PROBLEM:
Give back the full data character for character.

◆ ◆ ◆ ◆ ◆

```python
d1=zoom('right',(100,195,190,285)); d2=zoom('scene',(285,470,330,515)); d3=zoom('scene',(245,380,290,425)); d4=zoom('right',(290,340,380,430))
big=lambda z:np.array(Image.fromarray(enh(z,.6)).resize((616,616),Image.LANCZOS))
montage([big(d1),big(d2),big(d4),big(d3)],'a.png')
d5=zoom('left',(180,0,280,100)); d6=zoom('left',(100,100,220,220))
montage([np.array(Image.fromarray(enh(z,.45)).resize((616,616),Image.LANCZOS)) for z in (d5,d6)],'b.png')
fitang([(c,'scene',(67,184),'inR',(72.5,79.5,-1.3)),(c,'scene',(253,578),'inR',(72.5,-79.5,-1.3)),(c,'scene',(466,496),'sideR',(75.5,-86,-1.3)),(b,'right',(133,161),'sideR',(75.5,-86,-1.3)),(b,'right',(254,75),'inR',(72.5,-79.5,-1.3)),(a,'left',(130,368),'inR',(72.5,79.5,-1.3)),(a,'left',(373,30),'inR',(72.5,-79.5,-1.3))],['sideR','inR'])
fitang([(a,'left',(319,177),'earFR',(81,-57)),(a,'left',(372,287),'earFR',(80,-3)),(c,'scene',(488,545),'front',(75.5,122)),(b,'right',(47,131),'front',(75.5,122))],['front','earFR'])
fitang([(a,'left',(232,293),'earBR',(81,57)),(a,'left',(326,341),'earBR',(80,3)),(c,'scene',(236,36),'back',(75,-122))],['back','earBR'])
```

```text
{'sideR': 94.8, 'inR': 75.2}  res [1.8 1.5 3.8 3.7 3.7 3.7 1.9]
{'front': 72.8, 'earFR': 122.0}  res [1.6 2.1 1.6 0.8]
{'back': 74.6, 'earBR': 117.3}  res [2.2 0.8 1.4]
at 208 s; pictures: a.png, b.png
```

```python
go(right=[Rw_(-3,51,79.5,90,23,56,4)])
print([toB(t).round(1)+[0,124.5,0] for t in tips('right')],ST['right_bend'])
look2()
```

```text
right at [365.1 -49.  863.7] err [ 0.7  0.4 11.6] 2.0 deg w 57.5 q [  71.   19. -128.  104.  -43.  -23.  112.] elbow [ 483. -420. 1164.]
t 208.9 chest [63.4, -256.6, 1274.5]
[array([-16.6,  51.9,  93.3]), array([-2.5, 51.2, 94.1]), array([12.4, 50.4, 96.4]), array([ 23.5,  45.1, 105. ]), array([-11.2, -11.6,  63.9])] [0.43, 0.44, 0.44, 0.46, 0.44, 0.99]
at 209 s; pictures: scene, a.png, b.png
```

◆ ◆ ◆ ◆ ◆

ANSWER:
```python
d1=zoom('right',(100,195,190,285)); d2=zoom('scene',(285,470,330,515)); d3=zoom('scene',(245,380,290,425)); d4=zoom('right',(290,340,380,430))
big=lambda z:np.array(Image.fromarray(enh(z,.6)).resize((616,616),Image.LANCZOS))
montage([big(d1),big(d2),big(d4),big(d3)],'a.png')
d5=zoom('left',(180,0,280,100)); d6=zoom('left',(100,100,220,220))
montage([np.array(Image.fromarray(enh(z,.45)).resize((616,616),Image.LANCZOS)) for z in (d5,d6)],'b.png')
fitang([(c,'scene',(67,184),'inR',(72.5,79.5,-1.3)),(c,'scene',(253,578),'inR',(72.5,-79.5,-1.3)),(c,'scene',(466,496),'sideR',(75.5,-86,-1.3)),(b,'right',(133,161),'sideR',(75.5,-86,-1.3)),(b,'right',(254,75),'inR',(72.5,-79.5,-1.3)),(a,'left',(130,368),'inR',(72.5,79.5,-1.3)),(a,'left',(373,30),'inR',(72.5,-79.5,-1.3))],['sideR','inR'])
fitang([(a,'left',(319,177),'earFR',(81,-57)),(a,'left',(372,287),'earFR',(80,-3)),(c,'scene',(488,545),'front',(75.5,122)),(b,'right',(47,131),'front',(75.5,122))],['front','earFR'])
fitang([(a,'left',(232,293),'earBR',(81,57)),(a,'left',(326,341),'earBR',(80,3)),(c,'scene',(236,36),'back',(75,-122))],['back','earBR'])
```

```text
{'sideR': 94.8, 'inR': 75.2}  res [1.8 1.5 3.8 3.7 3.7 3.7 1.9]
{'front': 72.8, 'earFR': 122.0}  res [1.6 2.1 1.6 0.8]
{'back': 74.6, 'earBR': 117.3}  res [2.2 0.8 1.4]
at 208 s; pictures: a.png, b.png
```

```python
go(right=[Rw_(-3,51,79.5,90,23,56,4)])
print([toB(t).round(1)+[0,124.5,0] for t in tips('right')],ST['right_bend'])
look2()
```

```text
right at [365.1 -49.  863.7] err [ 0.7  0.4 11.6] 2.0 deg w 57.5 q [  71.   19. -128.  104.  -43.  -23.  112.] elbow [ 483. -420. 1164.]
t 208.9 chest [63.4, -256.6, 1274.5]
[array([-16.6,  51.9,  93.3]), array([-2.5, 51.2, 94.1]), array([12.4, 50.4, 96.4]), array([ 23.5,  45.1, 105. ]), array([-11.2, -11.6,  63.9])] [0.43, 0.44, 0.44, 0.46, 0.44, 0.99]
at 209 s; pictures: scene, a.png, b.png
```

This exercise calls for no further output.